Every step of the way has been a challenge. His peers have been interested in girls before him, went through puberty before him, and now they're all turning 18 before him. His mates go clubbing at the weekend and he can't get in as he's only 17.

I would say that for confident outgoing kids, being summer born wouldn't be an impediment. But for quieter kids, it's better to defer.

It's one of my biggest regrets in life that deferring wasn't an option when DS started school. I actually wrote to my MP and was told that summer born kids did just was well. Of course, very soon after that, research showed different, and the rules were changed. But not in time for my DS.

So if I had my time again, with an August born boy, I'd defer in a heartbeat.

ancientgran · 10/02/2023 12:18

Ireallydohope · 09/02/2023 20:54

Don't do it

He'll be a whole year behind with friendships and socialisation so you'll be infantilising him

So he'll be even more behind

For some children it is a matter of a day or two. Young man I know would have been a year below if he'd been born 4 days later. Is the child who was born 4 days after him being infantilised?

I have a sibling who was born at the beginning of September, he would have greatly benifitted from being in the year above, primary school was a nightmare as he was so bored. By the time he got to senior school he had been totally turned off education.

I think it is right that children are treated as individuals

Sarahcoggles · 10/02/2023 13:39

Ireallydohope · 09/02/2023 20:54

Don't do it

He'll be a whole year behind with friendships and socialisation so you'll be infantilising him

So he'll be even more behind

I'm not sure you understand how school years work. For example, child A who turns 4 on 31st August would be in the same class as child B who turns 5 the following day.
If child A deferred for a year, they would end up turning 5 one day before child B. There would be 1 day between them.
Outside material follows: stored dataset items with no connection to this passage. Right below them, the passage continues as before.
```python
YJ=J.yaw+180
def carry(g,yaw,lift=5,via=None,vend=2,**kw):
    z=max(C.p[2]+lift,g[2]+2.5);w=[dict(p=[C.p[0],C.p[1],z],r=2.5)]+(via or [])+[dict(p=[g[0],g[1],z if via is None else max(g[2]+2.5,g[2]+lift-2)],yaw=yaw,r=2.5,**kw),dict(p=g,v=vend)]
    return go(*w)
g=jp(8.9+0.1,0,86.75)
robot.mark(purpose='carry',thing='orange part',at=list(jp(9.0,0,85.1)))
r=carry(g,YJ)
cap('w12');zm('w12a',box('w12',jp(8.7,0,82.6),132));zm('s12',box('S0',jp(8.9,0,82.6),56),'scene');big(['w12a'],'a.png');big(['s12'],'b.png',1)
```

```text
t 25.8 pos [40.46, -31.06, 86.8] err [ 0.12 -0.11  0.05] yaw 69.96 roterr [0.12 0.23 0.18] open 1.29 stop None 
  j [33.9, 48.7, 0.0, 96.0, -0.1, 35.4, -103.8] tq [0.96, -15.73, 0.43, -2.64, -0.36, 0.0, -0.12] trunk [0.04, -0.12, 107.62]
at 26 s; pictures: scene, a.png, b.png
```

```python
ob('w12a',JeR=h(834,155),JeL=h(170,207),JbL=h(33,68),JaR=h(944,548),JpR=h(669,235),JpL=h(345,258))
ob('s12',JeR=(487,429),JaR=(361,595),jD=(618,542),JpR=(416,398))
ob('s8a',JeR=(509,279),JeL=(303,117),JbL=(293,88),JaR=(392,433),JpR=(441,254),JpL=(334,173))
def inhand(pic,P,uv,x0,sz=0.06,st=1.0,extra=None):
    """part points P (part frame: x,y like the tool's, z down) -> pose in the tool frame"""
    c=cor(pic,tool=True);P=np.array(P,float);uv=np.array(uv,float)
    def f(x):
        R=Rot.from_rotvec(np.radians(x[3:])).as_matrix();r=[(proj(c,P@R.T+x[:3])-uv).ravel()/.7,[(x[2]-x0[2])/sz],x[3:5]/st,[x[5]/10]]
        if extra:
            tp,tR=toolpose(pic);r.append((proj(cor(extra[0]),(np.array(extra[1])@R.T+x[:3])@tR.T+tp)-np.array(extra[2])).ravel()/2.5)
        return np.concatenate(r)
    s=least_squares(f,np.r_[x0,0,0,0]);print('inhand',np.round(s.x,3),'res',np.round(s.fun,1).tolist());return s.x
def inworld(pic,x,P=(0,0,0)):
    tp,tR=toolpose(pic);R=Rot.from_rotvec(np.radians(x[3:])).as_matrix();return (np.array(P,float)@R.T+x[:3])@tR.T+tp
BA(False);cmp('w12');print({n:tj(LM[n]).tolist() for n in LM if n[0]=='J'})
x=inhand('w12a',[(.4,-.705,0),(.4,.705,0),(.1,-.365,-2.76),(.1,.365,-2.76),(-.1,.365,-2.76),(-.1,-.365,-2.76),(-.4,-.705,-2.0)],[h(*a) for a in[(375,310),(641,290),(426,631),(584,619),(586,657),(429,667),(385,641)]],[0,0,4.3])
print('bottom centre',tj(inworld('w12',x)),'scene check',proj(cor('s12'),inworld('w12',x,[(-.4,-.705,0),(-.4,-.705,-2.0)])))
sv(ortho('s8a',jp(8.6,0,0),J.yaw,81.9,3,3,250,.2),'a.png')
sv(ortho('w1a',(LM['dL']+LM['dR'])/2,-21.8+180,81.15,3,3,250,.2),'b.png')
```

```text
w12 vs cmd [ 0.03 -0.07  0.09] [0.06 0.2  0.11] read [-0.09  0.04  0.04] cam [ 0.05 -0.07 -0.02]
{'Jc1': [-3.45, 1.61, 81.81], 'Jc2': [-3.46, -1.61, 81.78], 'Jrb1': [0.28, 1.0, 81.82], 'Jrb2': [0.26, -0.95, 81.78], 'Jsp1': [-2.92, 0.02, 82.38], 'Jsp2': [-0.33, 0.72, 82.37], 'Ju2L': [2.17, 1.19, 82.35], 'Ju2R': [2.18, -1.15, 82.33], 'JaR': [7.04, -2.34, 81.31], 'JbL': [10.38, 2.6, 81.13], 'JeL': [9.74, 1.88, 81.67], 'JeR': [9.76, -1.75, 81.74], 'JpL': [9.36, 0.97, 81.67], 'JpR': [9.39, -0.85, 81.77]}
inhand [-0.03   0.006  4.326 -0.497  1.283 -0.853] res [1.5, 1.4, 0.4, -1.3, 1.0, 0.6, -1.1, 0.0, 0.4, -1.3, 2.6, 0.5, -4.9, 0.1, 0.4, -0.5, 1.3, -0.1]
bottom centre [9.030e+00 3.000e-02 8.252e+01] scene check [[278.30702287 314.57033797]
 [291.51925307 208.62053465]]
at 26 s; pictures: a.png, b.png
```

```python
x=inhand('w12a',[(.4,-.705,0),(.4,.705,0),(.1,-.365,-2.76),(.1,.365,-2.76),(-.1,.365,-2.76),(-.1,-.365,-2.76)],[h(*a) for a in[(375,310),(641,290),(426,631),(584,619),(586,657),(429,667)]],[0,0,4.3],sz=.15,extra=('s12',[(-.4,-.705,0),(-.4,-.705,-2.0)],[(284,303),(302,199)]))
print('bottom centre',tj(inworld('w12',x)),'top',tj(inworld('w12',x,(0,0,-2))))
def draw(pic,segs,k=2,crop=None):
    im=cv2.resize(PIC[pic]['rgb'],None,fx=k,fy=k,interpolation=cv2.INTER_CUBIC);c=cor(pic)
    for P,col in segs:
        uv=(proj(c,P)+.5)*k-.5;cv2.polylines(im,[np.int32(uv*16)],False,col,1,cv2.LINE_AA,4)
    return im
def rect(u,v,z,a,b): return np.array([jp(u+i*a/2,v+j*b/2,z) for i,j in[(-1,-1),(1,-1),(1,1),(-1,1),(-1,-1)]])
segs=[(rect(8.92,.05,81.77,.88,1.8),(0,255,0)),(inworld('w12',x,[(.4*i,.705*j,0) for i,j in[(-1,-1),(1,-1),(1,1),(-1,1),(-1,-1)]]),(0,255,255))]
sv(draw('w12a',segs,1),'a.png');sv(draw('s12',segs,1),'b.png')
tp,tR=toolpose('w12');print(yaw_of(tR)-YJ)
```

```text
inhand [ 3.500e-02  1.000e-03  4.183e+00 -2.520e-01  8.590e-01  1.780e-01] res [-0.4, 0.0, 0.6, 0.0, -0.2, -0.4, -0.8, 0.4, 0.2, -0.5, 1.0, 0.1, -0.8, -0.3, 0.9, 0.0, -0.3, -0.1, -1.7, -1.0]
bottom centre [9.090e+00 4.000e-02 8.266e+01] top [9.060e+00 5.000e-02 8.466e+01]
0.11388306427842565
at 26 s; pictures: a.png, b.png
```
How is that making child A a year younger than their peers?

Kentlassie · 10/02/2023 14:00

I am early 30s but have an early Sept birthday and started school with the year group above (no idea why). There were children in my class with early Sept birthdays that were more than a year older than me. I did well academically but found being the youngest to learn to drive, drink etc frustrating as a teen.

I have an august baby and will see how he is getting on socially/ developmentally before making a decision on when to start him at school.

Sarahcoggles · 10/02/2023 16:47

Kentlassie · 10/02/2023 14:00

I am early 30s but have an early Sept birthday and started school with the year group above (no idea why). There were children in my class with early Sept birthdays that were more than a year older than me. I did well academically but found being the youngest to learn to drive, drink etc frustrating as a teen.

I have an august baby and will see how he is getting on socially/ developmentally before making a decision on when to start him at school.

What I would say is that you know your child best. Don't listen to people who say you'll be holding him back. Holding him back from what? It's not a race to finish school first! By the time you leave school it's irrelevant if you're a few months/years older or younger than the people you work with.

I know with absolute certainty that my DS would have been happier in the year below. He'd have been more confident, more relaxed, and he'd have done better academically. In fact, up until recently (when they moved away) his best friend was in the year below.

Mrsmch123 · 10/02/2023 16:52

Hi sorry to jump on but my boy was born end of June 21 so would he start school in august the year he turns 4 or would he wait until the following year🤔I'm in Scotland of that makes a difference🤷🏻‍♀️

NerrSnerr · 10/02/2023 17:00

My daughter was born on 31st August. We sent her in the right year group. She's now year 3 and you wouldn't know, she's emotionally one of the younger ones (but not overly so) but one of the brightest.

TheGlitterFairy · 11/02/2023 08:29

I have an August birthday and it’s not held me back. Could read before going to school at 4; passed all exams well; 2 degrees; great career!